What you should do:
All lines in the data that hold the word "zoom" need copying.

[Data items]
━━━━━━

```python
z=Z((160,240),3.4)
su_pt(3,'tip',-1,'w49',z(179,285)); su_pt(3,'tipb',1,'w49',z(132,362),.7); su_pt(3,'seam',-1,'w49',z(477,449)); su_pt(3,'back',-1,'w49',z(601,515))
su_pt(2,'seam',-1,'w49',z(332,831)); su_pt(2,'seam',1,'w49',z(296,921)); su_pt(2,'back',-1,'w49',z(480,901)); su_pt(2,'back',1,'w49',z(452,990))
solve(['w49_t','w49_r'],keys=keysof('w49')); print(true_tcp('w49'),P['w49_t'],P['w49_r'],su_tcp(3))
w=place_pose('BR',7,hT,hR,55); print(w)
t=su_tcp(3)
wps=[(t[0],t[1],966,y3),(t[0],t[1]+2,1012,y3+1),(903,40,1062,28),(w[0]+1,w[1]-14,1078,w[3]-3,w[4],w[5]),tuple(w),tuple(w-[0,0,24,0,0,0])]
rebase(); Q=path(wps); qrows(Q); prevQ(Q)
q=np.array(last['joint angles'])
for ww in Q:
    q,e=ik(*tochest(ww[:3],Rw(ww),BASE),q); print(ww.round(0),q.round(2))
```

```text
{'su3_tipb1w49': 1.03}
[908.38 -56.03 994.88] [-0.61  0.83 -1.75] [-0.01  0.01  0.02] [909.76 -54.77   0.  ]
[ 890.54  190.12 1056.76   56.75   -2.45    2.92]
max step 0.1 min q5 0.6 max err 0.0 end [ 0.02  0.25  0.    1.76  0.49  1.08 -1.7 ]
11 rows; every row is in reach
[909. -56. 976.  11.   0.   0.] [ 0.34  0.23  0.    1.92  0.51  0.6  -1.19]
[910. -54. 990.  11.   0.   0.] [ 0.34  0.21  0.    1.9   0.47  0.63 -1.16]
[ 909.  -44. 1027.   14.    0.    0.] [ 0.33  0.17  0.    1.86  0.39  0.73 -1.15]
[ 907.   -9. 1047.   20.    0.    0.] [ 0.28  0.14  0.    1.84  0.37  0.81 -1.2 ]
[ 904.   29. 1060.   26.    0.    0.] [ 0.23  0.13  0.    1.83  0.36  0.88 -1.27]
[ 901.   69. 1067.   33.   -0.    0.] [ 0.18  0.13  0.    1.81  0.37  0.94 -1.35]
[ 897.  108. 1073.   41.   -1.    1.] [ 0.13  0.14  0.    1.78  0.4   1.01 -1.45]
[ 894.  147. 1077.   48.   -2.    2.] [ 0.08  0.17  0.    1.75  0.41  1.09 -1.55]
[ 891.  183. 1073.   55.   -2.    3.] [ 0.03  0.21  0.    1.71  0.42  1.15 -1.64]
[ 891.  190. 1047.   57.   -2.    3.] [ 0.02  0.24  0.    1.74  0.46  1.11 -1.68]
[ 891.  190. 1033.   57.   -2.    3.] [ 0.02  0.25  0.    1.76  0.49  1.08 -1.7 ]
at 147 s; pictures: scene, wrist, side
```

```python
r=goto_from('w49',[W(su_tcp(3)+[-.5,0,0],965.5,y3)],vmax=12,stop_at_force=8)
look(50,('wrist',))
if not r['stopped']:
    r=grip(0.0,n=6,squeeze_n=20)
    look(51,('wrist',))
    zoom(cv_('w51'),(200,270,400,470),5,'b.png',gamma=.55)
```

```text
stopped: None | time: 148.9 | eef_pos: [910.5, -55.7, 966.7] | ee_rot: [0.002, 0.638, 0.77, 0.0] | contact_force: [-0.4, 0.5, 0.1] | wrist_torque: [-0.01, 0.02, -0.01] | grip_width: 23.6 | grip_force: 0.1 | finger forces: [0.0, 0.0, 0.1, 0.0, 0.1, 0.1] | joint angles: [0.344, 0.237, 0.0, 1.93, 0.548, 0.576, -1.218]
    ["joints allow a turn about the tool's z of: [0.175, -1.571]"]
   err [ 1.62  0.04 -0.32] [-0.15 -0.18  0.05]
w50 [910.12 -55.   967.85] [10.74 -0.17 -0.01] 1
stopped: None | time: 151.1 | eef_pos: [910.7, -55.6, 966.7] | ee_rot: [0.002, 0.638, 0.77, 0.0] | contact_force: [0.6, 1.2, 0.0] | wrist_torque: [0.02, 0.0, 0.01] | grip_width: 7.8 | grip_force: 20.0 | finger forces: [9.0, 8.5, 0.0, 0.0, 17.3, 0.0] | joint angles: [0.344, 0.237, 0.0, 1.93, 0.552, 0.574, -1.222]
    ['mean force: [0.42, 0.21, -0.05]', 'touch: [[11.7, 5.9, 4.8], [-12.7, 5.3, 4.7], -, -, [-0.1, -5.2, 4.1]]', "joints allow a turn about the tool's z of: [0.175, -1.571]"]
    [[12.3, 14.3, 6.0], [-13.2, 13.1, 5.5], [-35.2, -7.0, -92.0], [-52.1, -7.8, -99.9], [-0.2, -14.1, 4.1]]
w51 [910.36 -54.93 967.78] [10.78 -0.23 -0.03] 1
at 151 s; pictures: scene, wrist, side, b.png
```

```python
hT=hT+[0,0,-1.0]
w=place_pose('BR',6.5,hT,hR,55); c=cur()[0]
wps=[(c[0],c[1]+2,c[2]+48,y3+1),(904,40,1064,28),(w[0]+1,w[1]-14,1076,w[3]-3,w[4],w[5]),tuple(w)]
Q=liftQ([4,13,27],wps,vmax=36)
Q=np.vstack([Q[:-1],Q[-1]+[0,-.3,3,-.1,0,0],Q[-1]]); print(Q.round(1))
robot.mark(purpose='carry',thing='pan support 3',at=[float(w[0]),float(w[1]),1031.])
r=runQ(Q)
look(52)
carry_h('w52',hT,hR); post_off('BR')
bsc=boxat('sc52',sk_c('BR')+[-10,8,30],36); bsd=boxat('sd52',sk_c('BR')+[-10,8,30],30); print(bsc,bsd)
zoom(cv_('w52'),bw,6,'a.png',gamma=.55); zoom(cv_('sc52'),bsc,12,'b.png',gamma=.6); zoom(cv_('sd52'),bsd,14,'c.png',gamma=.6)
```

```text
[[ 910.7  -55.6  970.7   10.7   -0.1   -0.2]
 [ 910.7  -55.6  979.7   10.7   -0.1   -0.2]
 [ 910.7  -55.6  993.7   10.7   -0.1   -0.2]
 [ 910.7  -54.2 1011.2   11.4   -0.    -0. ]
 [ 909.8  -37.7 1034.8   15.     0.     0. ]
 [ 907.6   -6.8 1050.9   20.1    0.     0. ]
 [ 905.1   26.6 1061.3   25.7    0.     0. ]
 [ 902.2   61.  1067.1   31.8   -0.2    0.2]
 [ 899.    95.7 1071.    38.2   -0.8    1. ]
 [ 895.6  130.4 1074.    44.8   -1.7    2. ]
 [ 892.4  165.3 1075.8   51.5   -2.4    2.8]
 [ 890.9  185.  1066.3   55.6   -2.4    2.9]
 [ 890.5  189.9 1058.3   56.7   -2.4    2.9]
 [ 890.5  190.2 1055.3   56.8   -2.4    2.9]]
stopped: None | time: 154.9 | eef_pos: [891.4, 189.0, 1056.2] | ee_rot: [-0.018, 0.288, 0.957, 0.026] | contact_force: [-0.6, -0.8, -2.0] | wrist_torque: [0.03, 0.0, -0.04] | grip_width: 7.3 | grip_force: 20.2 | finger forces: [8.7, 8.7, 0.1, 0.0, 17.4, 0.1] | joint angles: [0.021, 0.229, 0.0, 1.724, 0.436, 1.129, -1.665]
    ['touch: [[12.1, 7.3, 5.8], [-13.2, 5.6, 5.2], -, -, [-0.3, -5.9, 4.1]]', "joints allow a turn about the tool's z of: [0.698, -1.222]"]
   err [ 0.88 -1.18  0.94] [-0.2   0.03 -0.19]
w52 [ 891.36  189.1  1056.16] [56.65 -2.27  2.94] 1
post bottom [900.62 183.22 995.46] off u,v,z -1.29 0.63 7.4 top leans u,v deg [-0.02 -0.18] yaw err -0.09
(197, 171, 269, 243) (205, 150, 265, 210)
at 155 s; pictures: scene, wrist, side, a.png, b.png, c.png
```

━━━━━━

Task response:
    zoom(cv_('w51'),(200,270,400,470),5,'b.png',gamma=.55)
zoom(cv_('w52'),bw,6,'a.png',gamma=.55); zoom(cv_('sc52'),bsc,12,'b.png',gamma=.6); zoom(cv_('sd52'),bsd,14,'c.png',gamma=.6)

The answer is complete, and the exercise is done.